The feds busted a "sophisticated" brothel network that serviced politicians, pharma executives, and other high-profile clientele.
Moments after the bust was announced, online forums for escort services erupted with worry.
Clients worried that they would be arrested, while others urged people to "shut the fuck up and lawyer up."
Hours after federal prosecutors busted a high-end brothel network — one that allegedly serviced politicians, pharmaceutical executives, military officers, and other high-profile clientele around Virginia and Boston — online forums for escort services erupted into chaos.
"Are we at risk?" one user wrote in a thread related to one of the brothels, located in Boston.
Users on the forum — on which people rate their experience using escort services — quickly noticed this week that the alleged brothel's website had been taken down.
"What precautions should we take? Do they intend to go after clients? The language on the news and the document shared seems unclear on that. I'm very worried and scared right now," one user said.
The Justice Department announced charges Wednesday against three defendants accused of operating a "sophisticated" brothel network in the Boston area and in eastern Virginia. The defendants — Han Lee, James Lee, and Junmyung Lee — were charged with conspiracy to coerce and entice to travel to engage in illegal sexual activity.
Federal prosecutors allege that the defendants primarily advertised the brothels using two websites: bostontopten10.com and browneyesgirlsva.blog. The websites featured nude and semi-nude photos of Asian models and offered "appointments" to meet with the women.
Lawyers for Han Lee and Junmyung Lee did not immediately respond to Insider's request for comment. Attorney information for James Lee was not immediately available.

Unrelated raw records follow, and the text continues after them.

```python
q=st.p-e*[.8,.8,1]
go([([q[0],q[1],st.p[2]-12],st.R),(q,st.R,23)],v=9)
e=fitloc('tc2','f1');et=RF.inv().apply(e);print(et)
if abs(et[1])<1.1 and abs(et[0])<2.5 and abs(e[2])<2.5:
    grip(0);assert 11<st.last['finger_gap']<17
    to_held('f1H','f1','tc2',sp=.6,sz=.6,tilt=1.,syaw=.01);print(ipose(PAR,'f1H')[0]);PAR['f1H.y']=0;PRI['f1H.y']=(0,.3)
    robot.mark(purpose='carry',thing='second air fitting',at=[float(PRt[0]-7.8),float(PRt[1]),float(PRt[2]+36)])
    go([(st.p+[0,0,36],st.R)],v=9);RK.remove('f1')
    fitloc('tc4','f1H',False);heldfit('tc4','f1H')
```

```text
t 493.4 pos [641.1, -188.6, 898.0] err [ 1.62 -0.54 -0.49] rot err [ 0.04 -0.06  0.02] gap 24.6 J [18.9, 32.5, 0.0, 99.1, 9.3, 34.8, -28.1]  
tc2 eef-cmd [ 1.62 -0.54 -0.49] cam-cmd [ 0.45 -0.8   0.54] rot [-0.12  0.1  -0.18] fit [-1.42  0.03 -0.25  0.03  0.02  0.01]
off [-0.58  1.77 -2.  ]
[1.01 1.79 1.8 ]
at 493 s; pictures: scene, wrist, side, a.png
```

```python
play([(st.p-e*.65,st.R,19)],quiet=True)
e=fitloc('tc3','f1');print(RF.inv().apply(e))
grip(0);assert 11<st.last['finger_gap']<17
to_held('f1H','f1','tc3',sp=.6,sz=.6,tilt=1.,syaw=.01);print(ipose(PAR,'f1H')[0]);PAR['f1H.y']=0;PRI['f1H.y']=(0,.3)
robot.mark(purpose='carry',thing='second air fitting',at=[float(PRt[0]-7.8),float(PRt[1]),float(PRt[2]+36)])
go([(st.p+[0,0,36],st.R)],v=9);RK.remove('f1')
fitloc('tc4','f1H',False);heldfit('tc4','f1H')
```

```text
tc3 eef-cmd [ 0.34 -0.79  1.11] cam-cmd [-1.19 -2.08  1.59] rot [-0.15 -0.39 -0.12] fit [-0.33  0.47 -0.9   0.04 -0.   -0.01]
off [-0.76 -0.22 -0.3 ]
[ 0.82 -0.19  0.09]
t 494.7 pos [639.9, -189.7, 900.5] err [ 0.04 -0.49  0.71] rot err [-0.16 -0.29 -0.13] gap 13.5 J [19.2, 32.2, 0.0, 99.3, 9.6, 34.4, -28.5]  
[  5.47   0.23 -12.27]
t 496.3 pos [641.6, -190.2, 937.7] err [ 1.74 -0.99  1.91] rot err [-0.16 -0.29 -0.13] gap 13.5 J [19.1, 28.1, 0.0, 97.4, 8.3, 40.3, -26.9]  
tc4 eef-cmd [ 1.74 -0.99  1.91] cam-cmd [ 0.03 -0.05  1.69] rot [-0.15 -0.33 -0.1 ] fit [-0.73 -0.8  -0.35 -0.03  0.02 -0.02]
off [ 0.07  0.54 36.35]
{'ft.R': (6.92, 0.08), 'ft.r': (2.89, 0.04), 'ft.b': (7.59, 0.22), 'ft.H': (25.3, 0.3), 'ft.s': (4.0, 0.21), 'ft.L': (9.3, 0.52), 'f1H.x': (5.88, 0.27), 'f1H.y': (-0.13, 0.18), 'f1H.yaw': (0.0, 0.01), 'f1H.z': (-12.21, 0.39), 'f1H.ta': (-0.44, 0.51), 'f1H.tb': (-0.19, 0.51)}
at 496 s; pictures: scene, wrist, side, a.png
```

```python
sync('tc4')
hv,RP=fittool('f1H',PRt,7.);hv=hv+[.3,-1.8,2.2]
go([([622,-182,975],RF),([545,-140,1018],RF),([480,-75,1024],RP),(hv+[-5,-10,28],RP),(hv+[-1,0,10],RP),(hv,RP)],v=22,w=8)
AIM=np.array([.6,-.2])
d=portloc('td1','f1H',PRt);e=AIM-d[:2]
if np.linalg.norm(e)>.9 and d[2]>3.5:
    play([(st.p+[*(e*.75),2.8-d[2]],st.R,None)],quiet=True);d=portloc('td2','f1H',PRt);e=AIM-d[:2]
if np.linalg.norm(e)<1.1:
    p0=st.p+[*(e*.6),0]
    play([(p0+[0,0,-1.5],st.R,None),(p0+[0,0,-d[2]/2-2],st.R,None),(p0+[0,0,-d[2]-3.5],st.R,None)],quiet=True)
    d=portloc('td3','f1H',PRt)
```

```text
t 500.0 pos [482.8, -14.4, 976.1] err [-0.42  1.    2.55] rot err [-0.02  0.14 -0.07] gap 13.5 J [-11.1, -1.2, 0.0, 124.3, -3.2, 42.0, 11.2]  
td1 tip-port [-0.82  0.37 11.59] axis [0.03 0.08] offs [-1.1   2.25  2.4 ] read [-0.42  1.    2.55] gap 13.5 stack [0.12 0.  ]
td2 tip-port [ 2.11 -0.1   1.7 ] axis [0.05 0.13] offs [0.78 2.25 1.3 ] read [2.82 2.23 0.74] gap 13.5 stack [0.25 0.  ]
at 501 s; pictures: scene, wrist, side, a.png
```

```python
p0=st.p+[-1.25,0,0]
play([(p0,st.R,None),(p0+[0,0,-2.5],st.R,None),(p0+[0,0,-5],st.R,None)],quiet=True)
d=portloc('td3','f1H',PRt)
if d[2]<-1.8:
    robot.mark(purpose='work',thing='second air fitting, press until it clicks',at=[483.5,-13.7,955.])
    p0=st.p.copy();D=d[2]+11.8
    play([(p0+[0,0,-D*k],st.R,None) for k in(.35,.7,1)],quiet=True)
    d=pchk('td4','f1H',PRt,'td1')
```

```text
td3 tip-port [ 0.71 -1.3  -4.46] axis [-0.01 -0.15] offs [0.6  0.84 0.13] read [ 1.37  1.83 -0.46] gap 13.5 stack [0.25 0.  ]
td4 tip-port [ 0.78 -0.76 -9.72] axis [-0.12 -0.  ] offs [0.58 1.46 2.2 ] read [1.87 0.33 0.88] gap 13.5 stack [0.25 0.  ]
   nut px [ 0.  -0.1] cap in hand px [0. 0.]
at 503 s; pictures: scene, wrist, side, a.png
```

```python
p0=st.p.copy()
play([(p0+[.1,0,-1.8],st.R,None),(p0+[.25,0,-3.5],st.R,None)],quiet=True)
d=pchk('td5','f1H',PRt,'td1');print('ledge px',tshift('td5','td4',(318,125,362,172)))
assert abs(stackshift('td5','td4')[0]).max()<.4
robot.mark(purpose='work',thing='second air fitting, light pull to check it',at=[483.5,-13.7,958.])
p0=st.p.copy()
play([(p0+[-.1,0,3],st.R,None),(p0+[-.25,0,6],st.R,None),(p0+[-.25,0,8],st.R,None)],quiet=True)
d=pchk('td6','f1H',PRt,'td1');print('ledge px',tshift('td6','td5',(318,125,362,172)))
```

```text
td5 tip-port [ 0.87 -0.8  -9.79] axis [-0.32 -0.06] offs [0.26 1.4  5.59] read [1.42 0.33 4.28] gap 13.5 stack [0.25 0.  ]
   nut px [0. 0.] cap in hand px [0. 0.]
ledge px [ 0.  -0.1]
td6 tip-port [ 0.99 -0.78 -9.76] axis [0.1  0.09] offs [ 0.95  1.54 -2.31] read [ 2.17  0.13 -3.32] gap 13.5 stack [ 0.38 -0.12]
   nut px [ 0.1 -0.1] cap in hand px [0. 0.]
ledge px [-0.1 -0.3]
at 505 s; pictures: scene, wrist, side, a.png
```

Online forum users started to worry
One user posted a comment titled, "I am scared," in a thread related to Boston Top 10, writing, "So with this new of Btt I am kinda scare that I will get arrested and my name being outed and my loss if my job."
"Did BTT get busted?!" another user wrote.
"Assume that's who it is," someone replied. "Similar way it happened with BAD I guess," they added, an apparent reference to a sex-trafficking ring that was shut down by the feds in Georgia. "I haven't used BTT in a while but my info was probably given up like with BAD."
The mood was similar in a subreddit for escort clients.
"I'm really worried," wrote one user. "I have gone to them several times. They are a well reviewed place with a USASexguide thread with thousands of posts. I thought seeing well reviewed place would protect me from this."
Users also warned each other to stay mum if they were approached by law enforcement.
"As has been said several times already, if the cops show up asking questions, shut the fuck up and lawyer up," someone wrote in the Boston Top 10 forum.
Others wrote that rather than legal peril, they believe those facing the biggest risks related to the sex-trafficking bust are public-facing clients who could be embarrassed if their names get out.
"The issue is that if the list somehow becomes public, it would constitute a near fatal blow to certain people on the list," someone wrote in the Boston Top 10 forum.
"If you are, let's say, a full professor at the major university in the Boston area … or an executive at a major pharmaceutical company, or … a congressman, you will be in the deepest shit possible if your name is linked to this story, even without any formal charges against you," they wrote.
Another user noted the amount of information about clients that Boston Top 10 requested, including a selfie while holding a driver's license up to one's face; a photograph of the potential client's ID showing the name and date of birth; and a "work email verification."
"I'm glad I never participated," the user wrote in the forum after laying out the requirements.
A Justice Department spokesperson declined to comment when asked if prosecutors are planning on charging others connected to the brothel network. But the acting US attorney for the district of Massachusetts said in a news conference Wednesday that the investigation is still in its early stages.